The Guardian (UK): Gas price fuels 44% BG profits rise: “While Shell and even ExxonMobil saw a decline in their first quarter output, BG's production rose 7% on the same quarter last year to reach 43.7m barrels of oil equivalents.” (ShellNews.net) 11 May 05
Wednesday May 11, 2005
BG, the gas exploration and production group, reported a 44% increase in first quarter profits yesterday, partly on the back of higher gas prices, but dismissed suggestions that it was responsible for soaring domestic energy costs.

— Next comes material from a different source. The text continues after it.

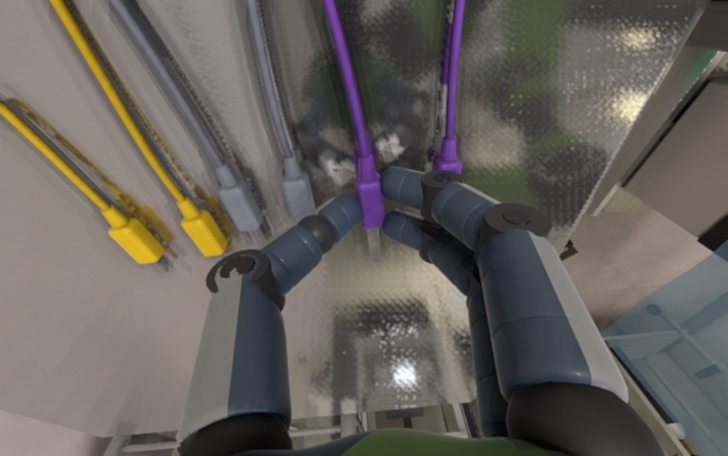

Frank Chapman, chief executive of BG, warned that gas prices for retail and industrial customers in Britain would remain high for the foreseeable future as imports gradually took over from North Sea supplies.
Centrica, the energy supplier, which like BG was spun out of the old British Gas, upset consumer groups on Monday when it said that it could be forced to increase domestic fuel prices later this year - on top of the two rises it introduced in 2004.
Centrica said it had to consider these moves because wholesale prices for next winter were already 25% higher than they had been in February and 40% above last December's level.
BG said its £483m operating profit - compared with a City consensus of £476m - was won off the back of increased production as well as higher wholesale oil and gas prices.
While Shell and even ExxonMobil saw a decline in their first quarter output, BG's production rose 7% on the same quarter last year to reach 43.7m barrels of oil equivalents.
Asked whether the company should ultimately take some of the heat for growing consumer pain on the energy front, Mr Chapman said: "It's not our responsibility. Our gas price earnings increased by 9%."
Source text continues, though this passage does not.